Advanced RAG using Langchain | RAG and Agents Bootcamp
Education
Advanced RAG using Langchain | RAG and Agents Bootcamp
Welcome to another insightful session of the RAG Bootcamp by AI Planet. We are excited to have everyone here. Today’s session will explore advanced RAG (Retrieval Augmented Generation) using Langchain. Our speaker, Dr. Shubham Pandey, is an experienced professional in AI, and here's what we will cover:
- Introduction and overview of advanced RAG techniques
- Detailed walkthrough of using Langchain for RAG
- Real-world use cases and demonstrations
The session will start with an introduction to RAG systems, followed by hands-on building of a simple RAG system using Langchain, and finally, extending it to a more advanced conversational RAG system.
What is RAG?
RAG stands for Retrieval Augmented Generation. It is a powerful approach for building question-answering systems and chatbots on custom data. The main advantage is using custom data sources while still leveraging the powerful capabilities of large language models (LLMs) like ChatGPT.
Key steps:
Document Processing and Encoding:
- Data Sourcing: Collecting the data you intend to use.
- Transformation: Converting data formats, e.g., extracting text from PDFs and breaking it into chunks.
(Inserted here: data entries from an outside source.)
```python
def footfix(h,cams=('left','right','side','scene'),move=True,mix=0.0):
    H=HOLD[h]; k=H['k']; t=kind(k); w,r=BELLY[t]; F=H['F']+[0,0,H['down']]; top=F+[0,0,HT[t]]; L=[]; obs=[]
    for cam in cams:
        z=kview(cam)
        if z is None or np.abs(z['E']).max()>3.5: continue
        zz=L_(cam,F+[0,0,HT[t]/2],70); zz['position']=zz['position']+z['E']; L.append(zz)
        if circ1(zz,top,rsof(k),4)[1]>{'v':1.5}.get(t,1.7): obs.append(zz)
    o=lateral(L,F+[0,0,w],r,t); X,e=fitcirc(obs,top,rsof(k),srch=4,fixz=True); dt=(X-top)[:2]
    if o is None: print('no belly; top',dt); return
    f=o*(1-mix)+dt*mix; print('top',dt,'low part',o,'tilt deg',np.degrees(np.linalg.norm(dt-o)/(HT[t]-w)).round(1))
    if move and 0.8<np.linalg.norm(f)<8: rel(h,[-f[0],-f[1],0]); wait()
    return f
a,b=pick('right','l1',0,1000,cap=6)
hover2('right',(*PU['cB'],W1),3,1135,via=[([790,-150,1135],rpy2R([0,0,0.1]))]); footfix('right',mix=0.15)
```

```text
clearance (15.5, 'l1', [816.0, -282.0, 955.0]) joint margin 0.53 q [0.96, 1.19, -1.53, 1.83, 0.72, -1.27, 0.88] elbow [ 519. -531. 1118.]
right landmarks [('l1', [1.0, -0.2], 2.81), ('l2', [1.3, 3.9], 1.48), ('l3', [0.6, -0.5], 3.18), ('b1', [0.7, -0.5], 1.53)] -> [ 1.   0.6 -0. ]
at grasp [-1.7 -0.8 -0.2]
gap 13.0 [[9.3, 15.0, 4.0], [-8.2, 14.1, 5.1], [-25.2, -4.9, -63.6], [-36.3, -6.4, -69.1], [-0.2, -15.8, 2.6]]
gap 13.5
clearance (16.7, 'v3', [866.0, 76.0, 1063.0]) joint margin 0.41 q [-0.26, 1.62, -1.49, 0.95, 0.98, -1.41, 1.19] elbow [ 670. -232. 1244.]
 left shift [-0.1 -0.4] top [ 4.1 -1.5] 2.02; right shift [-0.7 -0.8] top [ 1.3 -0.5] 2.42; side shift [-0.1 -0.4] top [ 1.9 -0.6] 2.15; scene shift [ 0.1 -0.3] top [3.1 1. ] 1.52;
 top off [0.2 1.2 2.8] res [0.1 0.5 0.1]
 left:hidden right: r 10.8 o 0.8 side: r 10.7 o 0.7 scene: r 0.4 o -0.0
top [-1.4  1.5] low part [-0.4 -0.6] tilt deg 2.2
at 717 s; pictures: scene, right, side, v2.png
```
- Embedding: Transforming document chunks into embedding vectors using embedding models.
- Storage: Storing the document chunks and their embeddings in a vector database.
Question Answering and Generation:
- Retrieval: Using the embedding vectors to find relevant documents based on user queries.
- Response Generation: Using the retrieved documents to generate human-like responses.
Building a RAG System with Langchain
Here we will build a simple RAG system, focusing on:
- Loading custom data (Wikipedia articles)
- Using OpenAI’s large language model
- Creating embeddings
- Storing embeddings in a vector database (ChromaDB)
- Building retrieval mechanisms
We use Langchain, a library that provides APIs to popular vector databases and pre-trained embedding models. Here’s a quick overview of the process:
Setup and Data Loading:
- Install dependencies: Langchain, OpenAI, ChromaDB.
- Download and preprocess the data.
Creating Embeddings and Vector Database:
- Load the embedding model.
- Break the documents into smaller chunks.
- Convert chunks into embedding vectors and store them in ChromaDB.
Building the Retrieval Pipeline:
- Use cosine similarity for retrieval.
- Test retrieval by querying questions.
Integrating LLM for Answer Generation:
- Use Langchain prompt templates.
- Combine retrieved documents with user queries to generate responses.
The basic RAG system answers questions in isolation, meaning it doesn't retain memory. To address this, we move on to building a conversational RAG system.
Conversational RAG System
A conversational RAG system remembers historical messages, enabling it to handle follow-up questions more effectively.
Steps:
Historical Message Handling:
- Store historical conversations.
- Use the history to rephrase the current query if needed.
Building the Conversational Pipeline:
- Implement history-aware query rephrasing.
- Retrieve relevant documents using the rephrased query.
- Generate responses with an updated prompt template that includes historical messages.
Testing the Conversational RAG:
- Validate by asking sequential questions and observing context-aware responses.
Keywords
- RAG (Retrieval Augmented Generation)
- Langchain
- LLM (Large Language Model)
- Embedding
- Vector Database
- Conversational RAG
- OpenAI
- ChromaDB
- Query Rephrasing
- Prompt Template
Frequently Asked Questions (FAQ)
What are the main components of a RAG system? The main components are document processing, creating embeddings, storing them in a vector database, retrieving relevant documents, and using an LLM for generating responses.
What challenges does a basic RAG system face? A basic RAG system cannot handle follow-up questions or maintain conversational context.
How does Langchain assist in building a RAG system? Langchain facilitates connecting to various embedding models and vector databases, building retrieval pipelines, and creating prompt templates for LLMs.
Why use embeddings for text data? Embeddings represent the semantic meaning of text, allowing for effective similarity searches in retrieval tasks.
What is the purpose of query rephrasing in a conversational RAG system? Query rephrasing uses historical conversation context to reformulate follow-up questions, enabling more relevant document retrieval and responses.
Can a RAG system be run locally? Yes, a RAG system can be run on a local machine, especially when not using GPU-intensive models.
How does a vector database enhance a RAG system? A vector database stores embeddings and provides efficient retrieval mechanisms based on similarities, crucial for the RAG workflow.
By following these steps and incorporating Langchain's capabilities, you can effectively build and enhance RAG systems for various applications. This session sheds light on building not just basic but also advanced conversational RAG systems that are more contextual and user-friendly.